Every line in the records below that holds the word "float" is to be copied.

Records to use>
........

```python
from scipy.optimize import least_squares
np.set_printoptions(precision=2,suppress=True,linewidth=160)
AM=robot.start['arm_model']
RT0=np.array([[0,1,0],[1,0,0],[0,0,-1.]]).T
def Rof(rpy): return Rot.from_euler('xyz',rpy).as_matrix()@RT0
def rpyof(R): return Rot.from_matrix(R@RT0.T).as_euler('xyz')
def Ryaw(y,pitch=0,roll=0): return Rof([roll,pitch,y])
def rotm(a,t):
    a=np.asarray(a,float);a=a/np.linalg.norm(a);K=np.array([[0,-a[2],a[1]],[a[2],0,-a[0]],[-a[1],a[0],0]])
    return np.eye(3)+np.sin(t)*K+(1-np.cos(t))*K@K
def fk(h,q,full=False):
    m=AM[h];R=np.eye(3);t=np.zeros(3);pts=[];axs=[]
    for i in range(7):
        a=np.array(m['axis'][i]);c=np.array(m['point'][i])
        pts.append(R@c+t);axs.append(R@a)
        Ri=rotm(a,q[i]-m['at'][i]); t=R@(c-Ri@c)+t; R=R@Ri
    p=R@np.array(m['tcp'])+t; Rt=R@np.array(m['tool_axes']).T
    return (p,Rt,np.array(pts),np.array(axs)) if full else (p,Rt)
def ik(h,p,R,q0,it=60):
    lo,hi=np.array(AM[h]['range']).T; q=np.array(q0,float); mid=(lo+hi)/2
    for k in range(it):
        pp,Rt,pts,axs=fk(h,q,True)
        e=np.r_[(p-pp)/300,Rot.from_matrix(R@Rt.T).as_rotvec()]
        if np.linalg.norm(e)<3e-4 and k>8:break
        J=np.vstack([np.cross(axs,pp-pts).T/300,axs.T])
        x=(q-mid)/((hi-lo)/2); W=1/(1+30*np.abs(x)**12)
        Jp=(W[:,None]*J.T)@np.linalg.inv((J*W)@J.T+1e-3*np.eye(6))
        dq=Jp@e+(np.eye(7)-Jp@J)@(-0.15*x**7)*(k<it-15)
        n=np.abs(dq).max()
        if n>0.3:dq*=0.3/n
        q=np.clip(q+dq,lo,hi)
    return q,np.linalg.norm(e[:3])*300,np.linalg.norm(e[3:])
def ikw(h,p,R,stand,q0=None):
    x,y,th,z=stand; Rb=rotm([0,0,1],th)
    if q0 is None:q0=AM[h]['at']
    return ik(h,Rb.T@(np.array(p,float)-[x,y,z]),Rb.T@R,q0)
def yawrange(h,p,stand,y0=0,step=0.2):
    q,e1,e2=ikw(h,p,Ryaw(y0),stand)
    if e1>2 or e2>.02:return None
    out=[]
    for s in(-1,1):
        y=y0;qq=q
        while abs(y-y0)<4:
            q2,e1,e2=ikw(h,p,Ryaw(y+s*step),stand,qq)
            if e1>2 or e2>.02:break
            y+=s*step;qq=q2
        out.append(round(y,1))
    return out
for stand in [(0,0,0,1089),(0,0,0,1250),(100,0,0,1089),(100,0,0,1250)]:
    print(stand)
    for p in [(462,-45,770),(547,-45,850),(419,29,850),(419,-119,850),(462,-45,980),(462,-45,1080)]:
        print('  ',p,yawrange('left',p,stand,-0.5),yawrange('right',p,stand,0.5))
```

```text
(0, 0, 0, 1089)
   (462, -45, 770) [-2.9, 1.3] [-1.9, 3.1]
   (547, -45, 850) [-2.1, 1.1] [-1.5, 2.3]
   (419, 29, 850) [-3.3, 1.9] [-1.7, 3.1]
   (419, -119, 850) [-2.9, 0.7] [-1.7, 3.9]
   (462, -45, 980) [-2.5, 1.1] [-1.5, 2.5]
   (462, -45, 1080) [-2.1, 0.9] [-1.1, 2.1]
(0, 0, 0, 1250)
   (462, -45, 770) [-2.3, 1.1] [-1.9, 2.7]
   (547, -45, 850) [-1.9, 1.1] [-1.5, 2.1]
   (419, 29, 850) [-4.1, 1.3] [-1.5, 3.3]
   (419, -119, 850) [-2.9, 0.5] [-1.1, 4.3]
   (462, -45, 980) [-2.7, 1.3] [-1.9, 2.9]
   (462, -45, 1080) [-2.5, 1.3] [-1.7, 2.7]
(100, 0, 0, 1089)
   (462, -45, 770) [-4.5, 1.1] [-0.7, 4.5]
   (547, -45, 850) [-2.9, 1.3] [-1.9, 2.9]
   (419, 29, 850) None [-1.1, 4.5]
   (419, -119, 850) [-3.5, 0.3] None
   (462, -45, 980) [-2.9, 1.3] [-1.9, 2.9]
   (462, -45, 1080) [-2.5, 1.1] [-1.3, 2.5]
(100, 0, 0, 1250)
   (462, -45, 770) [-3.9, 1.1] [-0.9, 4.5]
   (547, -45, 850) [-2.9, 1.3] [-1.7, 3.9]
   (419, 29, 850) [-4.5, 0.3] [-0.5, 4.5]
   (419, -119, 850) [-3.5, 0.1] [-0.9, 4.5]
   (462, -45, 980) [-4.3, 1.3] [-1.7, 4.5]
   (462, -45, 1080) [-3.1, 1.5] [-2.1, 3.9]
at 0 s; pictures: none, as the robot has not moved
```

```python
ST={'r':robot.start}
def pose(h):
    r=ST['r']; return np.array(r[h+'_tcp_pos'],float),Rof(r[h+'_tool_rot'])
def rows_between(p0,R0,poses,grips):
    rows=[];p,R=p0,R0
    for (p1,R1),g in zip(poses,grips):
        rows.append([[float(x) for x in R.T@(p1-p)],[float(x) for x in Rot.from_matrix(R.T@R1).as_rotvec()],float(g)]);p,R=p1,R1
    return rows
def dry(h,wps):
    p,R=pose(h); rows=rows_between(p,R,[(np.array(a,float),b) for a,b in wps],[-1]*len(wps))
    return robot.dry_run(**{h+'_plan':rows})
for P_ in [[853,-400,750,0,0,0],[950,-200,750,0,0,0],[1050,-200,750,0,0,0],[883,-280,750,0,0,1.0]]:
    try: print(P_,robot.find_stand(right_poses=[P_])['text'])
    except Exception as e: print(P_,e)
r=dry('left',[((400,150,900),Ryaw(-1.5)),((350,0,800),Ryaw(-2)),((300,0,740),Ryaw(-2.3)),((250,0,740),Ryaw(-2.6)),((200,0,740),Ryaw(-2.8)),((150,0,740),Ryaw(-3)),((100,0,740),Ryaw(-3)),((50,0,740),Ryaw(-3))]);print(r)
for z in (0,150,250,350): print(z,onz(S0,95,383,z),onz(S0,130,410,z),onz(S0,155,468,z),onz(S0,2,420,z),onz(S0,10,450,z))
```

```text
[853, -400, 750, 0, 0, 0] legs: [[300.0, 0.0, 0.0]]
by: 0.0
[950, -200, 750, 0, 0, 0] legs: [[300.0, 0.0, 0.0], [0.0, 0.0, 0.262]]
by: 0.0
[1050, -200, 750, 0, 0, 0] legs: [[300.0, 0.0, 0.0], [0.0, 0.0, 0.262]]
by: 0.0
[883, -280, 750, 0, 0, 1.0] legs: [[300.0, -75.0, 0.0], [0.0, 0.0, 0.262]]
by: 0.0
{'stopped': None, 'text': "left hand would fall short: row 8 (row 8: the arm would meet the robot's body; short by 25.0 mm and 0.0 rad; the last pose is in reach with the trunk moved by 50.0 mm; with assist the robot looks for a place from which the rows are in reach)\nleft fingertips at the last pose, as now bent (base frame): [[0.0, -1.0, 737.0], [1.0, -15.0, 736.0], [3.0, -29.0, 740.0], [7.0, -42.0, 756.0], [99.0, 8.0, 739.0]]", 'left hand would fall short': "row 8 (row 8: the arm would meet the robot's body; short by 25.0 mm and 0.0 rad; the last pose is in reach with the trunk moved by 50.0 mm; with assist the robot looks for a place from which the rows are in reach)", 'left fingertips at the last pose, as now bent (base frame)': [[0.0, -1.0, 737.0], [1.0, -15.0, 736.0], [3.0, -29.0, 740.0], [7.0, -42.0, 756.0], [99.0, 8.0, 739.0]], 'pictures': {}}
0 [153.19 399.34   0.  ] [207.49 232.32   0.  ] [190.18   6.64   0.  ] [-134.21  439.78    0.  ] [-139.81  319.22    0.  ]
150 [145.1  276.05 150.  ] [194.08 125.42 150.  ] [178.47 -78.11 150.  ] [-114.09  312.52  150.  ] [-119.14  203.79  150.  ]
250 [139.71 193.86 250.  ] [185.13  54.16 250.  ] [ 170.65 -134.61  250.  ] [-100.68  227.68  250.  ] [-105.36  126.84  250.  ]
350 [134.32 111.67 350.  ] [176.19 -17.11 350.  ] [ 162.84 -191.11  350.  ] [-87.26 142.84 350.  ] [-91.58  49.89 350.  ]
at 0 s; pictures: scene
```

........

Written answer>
    a=np.asarray(a,float);a=a/np.linalg.norm(a);K=np.array([[0,-a[2],a[1]],[a[2],0,-a[0]],[-a[1],a[0],0]])
    lo,hi=np.array(AM[h]['range']).T; q=np.array(q0,float); mid=(lo+hi)/2
    return ik(h,Rb.T@(np.array(p,float)-[x,y,z]),Rb.T@R,q0)
    r=ST['r']; return np.array(r[h+'_tcp_pos'],float),Rof(r[h+'_tool_rot'])
        rows.append([[float(x) for x in R.T@(p1-p)],[float(x) for x in Rot.from_matrix(R.T@R1).as_rotvec()],float(g)]);p,R=p1,R1
    p,R=pose(h); rows=rows_between(p,R,[(np.array(a,float),b) for a,b in wps],[-1]*len(wps))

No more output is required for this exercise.